The second paper (Rocha et al [17]) provided compelling evidence for direct actions of aldosterone on the vasculature in the heart and kidney. In the spontaneously hypertensive stroke-prone rat model, spironolactone greatly reduced damage to the vasculature in the brain (18) and kidney (19), effects that exceeded that anticipated from BP reduction alone. Conversely, chronic aldosterone administration caused myocardial fibrosis in rats, disproportionate to the hypertension burden (20). Was the vascular damage a direct effect of aldosterone beyond an indirect effect of BP?

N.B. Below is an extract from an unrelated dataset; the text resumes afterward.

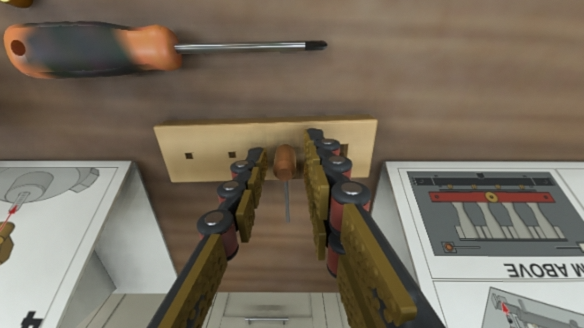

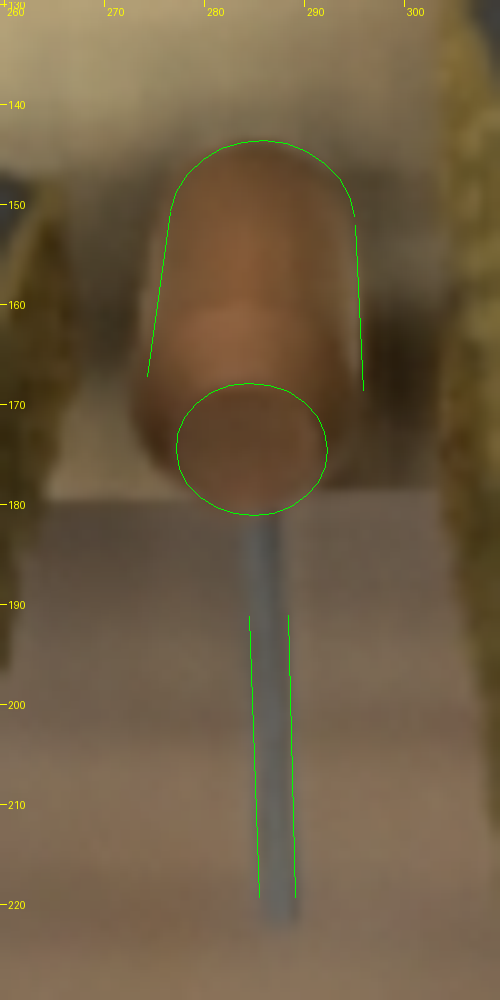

To explore this paradox, the Rocha et al (17) gave male Wistar rats 1% sodium chloride for drinking alone as controls and to the others also administered the nitric oxide synthase inhibitor N^ω-nitro-L-arginine methyl ester (L-NAME) for 2 weeks with AngII the last 3 days to induce hypertension. These rats were divided into 4 treatment groups: L-NAME + AngII alone, L-NAME + AngII + eplerenone, L-NAME + AngII + adrenalectomy, and L-NAME + AngII + adrenalectomy + aldosterone. BP rose in all groups compared with saline-only controls. Renin was suppressed in all the L-NAME + AngII groups except those animals who also underwent adrenalectomy without aldosterone replacement. Despite similar BPs as the other 2 groups, rats treated with either adrenalectomy or mineralocorticoid receptor blockade using eplerenone showed reduced cardiac hypertrophy normalized to body weight and greatly reduced areas of myocardial necrosis. In the kidney, the L-NAME + AngII treatment with salt caused the development of prominent microvascular lesions, which included myointimal proliferation, thrombosis, and fibrinoid necrosis. Adrenalectomy or coadministration of eplerenone greatly ameliorated this pathology. The conclusion of these experiments is that aldosterone, or more precisely mineralocorticoid receptor agonists, act directly on the vasculature in states of sodium-dependent hypertension to cause inflammation and fibrosis. I should be cautious here, as a many studies suggest that cortisol and corticosterone, acting through both mineralocorticoid and glucocorticoid receptors, also contribute to cardiovascular damage in certain pathologic situations (21).

Today, we recognize the profound implications of direct aldosterone action on the vasculature in the heart and kidney. Patients with primary aldosteronism have disproportionate cardiac fibrosis (22, 23), nephropathy (24), and markedly elevated risk of atrial fibrillation (25, 26) for the degree of hypertension. Fortunately, this damage is substantially reversed with surgical cure or with mineralocorticoid receptor antagonist therapy (27–29). Large clinical trials, including RALES (30) and EPHASUS (31), have confirmed the benefit of mineralocorticoid receptor antagonists in the treatment of heart failure, and these drugs are now standard of care. Indeed, even populations such as hemodialysis patients who are presumably less likely to benefit from spironolactone show reduced cardiovascular events and improved survival with treatment (32). Electrocortin might have been a clever name for the “polar substance” known to alter electrolyte balance, but aldosterone has proven to be so much more.